3D Point Cloud Processing

A point cloud is a 3D data representation obtained through numerical acquisition. Depth sensors, such as LiDAR, or computer vision algorithms, like Multi-View Stereo, typically generate a discrete set of 3D coordinates that sample a real-world scene. Processing point clouds poses several challenges, including acquisition noise, missing data due to occlusions, large data volumes often reaching billions of points equivalent to hundreds of gigabytes, and the lack of a regular structure. Common processing techniques include denoising, registration, meshing, compression, segmentation, and classification. Many fields, such as robotics, aerospace, virtual/augmented reality, cultural heritage, Computer-Aided Design (CAD), and urban planning, now extensively use 3D scanning technologies and point clouds.

Curvature estimation

Curvatures of curves and surfaces are local properties that are fundamental in geometry processing. They correspond to local features that characterize small neighborhoods of points on a surface. Their applications in computer vision are numerous, including keypoint extraction, sharp feature detection, shape matching, smoothing, and segmentation. The differential properties of smooth surfaces have been well understood in theory since Gauss's work in 1827. The current challenge is to estimate these quantities on point-sampled surfaces using accurate and precise estimators. Algorithms must be efficient in terms of time and memory and adapted to GPU implementations. Theoretical proofs of convergence under asymptotic settings should certify that these estimators tend toward the correct differential invariants and that they remain robust in the presence of noise.

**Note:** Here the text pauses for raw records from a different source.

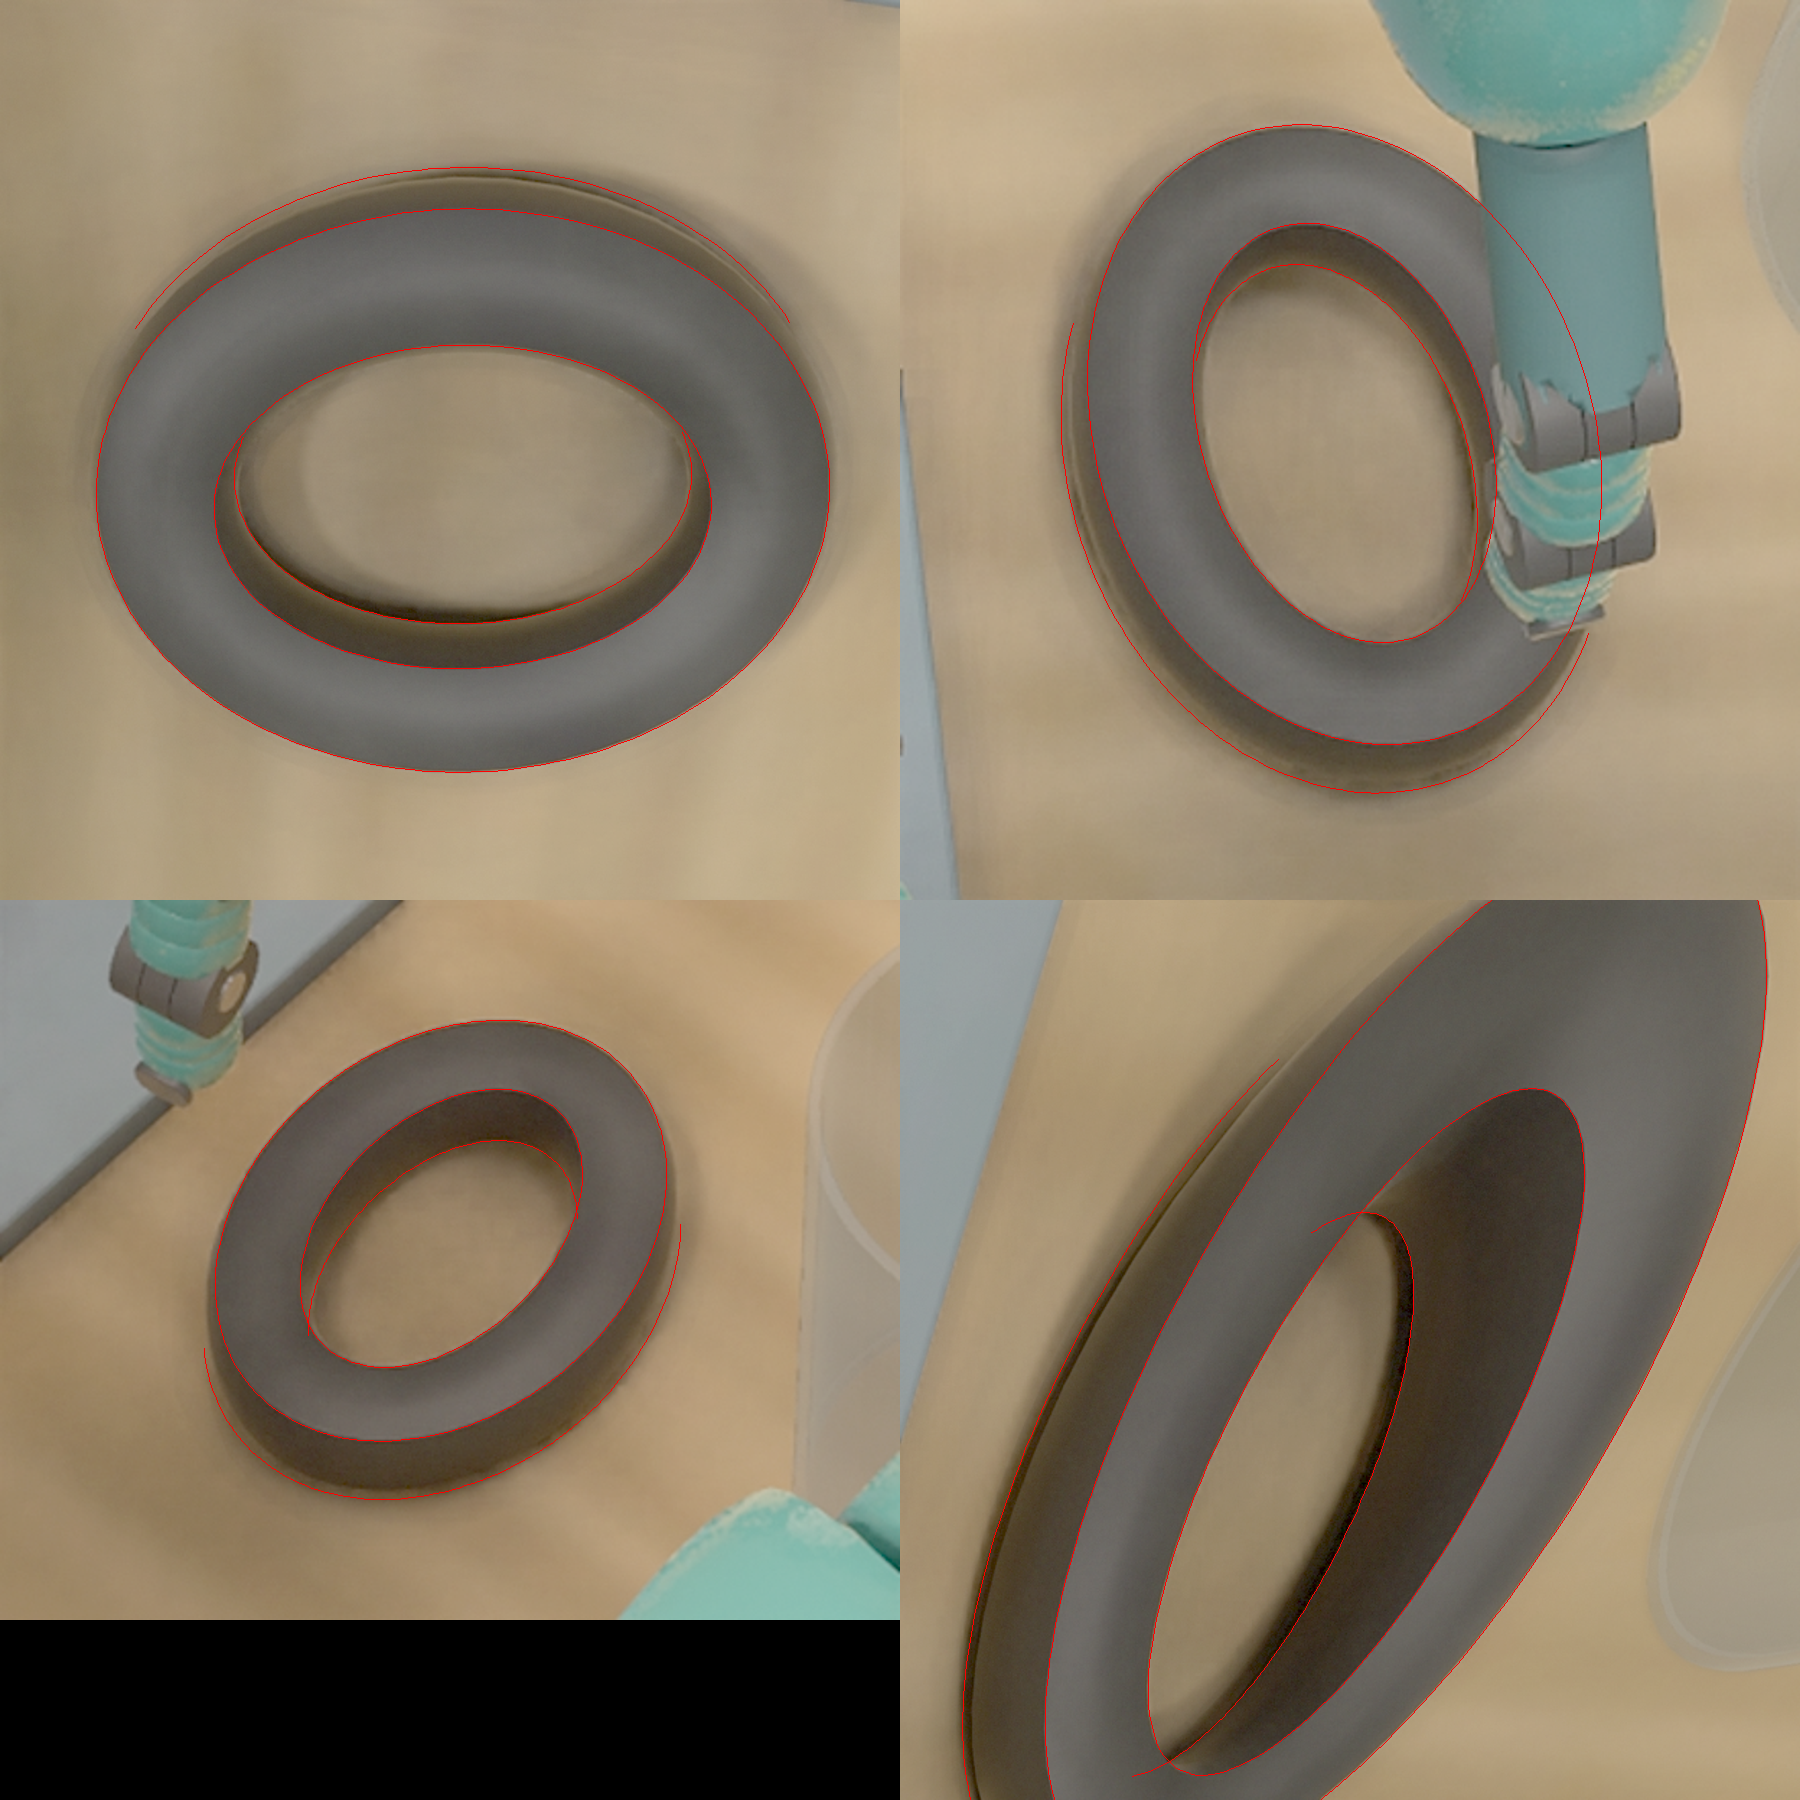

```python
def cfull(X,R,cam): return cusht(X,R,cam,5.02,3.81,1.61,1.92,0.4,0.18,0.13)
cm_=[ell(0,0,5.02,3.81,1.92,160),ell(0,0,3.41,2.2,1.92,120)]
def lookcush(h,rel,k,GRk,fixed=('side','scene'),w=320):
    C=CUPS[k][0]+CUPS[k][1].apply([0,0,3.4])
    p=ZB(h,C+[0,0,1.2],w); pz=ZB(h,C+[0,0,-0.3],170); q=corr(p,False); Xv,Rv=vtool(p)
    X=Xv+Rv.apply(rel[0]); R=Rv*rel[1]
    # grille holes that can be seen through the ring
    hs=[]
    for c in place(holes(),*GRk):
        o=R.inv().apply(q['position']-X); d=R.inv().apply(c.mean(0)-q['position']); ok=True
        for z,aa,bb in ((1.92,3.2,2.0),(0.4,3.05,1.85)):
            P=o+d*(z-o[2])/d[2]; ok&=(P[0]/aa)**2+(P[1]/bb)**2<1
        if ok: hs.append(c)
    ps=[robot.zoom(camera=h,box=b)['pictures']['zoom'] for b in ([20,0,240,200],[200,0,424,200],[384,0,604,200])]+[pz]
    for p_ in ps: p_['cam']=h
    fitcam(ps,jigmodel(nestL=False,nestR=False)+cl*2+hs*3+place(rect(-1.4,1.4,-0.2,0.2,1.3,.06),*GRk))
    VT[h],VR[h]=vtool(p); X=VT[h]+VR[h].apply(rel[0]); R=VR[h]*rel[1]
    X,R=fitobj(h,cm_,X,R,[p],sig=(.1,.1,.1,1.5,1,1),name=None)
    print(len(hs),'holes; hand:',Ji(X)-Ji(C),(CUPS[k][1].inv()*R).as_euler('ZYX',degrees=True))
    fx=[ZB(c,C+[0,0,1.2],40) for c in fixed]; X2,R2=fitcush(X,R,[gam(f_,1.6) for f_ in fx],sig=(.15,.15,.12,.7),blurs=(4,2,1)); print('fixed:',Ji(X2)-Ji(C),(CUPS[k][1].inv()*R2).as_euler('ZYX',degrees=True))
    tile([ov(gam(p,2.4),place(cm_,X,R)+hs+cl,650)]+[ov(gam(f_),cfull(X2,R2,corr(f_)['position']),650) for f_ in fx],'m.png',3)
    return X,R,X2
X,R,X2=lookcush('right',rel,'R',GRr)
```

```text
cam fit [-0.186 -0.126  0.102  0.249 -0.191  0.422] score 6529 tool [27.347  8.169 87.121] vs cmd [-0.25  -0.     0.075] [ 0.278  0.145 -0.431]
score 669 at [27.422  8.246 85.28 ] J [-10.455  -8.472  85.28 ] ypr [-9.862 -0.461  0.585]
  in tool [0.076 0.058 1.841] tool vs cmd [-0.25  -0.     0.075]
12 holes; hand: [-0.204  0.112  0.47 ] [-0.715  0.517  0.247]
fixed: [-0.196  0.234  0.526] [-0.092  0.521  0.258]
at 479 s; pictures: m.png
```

Segmentation and classification

Segmentation aims to divide a 3D point cloud into distinct regions. Geometric criteria are usually used to define these regions. Planes and feature curves are examples of geometric patterns that can be extracted using a segmentation algorithm. Classification adds another level of abstraction, where semantics play an essential role. Specific objects, such as furniture in a building, pedestrians on the street, and electric poles in a landscape, can be detected in a 3D scan. Classification is increasingly addressed by deep learning methods, as a large amount of scanned data is now available. However, labeling 3D points is costly, and real scanned data exhibit a wide variety of shapes that cannot be well captured by mid-size neural networks. Finally, there is a strong need for machine learning approaches that do not require hundreds of hours of training on expensive hardware.

SAT Solvers on GPU

SAT problems are fundamental in computer science, and many solvers exist today. However, due to the ever-growing size of SAT formulas, efficient solvers are still actively being researched in various directions: sequential algorithms, parallel algorithms on multi-core processors, and parallel algorithms in cloud computing environments. Another type of hardware that has not yet been widely utilized in this domain is massively parallel architectures, such as GPUs. The challenge is to design a new kind of solver that leverages the computational power of GPUs to accelerate SAT problem solving.